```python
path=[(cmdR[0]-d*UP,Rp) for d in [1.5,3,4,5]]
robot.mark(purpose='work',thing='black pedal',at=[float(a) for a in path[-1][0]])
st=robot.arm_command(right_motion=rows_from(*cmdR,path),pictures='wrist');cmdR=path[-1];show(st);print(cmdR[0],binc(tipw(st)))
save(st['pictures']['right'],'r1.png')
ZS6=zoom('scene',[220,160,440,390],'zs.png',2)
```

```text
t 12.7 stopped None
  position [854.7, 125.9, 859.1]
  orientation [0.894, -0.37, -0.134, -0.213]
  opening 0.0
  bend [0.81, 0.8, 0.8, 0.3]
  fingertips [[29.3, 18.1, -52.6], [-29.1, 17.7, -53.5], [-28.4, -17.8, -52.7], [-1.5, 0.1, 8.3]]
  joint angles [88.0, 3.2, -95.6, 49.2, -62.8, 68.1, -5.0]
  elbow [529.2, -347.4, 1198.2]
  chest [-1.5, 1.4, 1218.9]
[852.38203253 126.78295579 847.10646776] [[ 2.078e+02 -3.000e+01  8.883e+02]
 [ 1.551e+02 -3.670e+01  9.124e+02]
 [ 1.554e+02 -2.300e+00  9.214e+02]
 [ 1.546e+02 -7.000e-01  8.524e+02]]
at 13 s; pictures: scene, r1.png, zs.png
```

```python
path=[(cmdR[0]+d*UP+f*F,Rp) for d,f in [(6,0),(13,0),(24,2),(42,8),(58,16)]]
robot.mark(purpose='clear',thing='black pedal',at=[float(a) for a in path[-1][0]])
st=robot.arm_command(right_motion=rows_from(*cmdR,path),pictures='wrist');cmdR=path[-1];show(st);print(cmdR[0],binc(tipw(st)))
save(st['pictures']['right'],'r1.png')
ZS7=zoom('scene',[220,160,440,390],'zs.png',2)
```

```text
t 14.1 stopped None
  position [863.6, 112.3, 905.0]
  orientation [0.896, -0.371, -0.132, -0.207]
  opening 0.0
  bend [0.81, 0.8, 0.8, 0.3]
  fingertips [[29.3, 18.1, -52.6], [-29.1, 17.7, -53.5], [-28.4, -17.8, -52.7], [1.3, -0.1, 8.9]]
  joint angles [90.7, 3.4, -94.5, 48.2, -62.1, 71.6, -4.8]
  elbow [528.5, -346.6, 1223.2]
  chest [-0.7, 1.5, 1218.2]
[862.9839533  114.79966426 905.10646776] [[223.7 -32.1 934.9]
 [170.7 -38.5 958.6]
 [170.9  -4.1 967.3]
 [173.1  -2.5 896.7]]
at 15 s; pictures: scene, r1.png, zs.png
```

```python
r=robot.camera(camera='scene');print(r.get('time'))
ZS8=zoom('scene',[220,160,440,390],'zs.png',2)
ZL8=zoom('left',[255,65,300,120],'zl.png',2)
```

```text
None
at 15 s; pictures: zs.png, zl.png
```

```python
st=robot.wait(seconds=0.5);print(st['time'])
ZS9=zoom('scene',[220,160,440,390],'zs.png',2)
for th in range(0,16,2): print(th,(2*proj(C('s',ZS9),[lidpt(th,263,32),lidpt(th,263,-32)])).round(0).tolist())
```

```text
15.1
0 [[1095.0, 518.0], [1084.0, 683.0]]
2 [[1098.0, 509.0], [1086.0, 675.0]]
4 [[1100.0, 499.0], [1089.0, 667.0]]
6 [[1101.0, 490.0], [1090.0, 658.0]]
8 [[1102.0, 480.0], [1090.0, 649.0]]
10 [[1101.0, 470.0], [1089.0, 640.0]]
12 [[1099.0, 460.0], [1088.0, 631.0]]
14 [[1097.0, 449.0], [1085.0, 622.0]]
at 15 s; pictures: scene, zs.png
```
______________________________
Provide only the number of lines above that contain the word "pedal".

2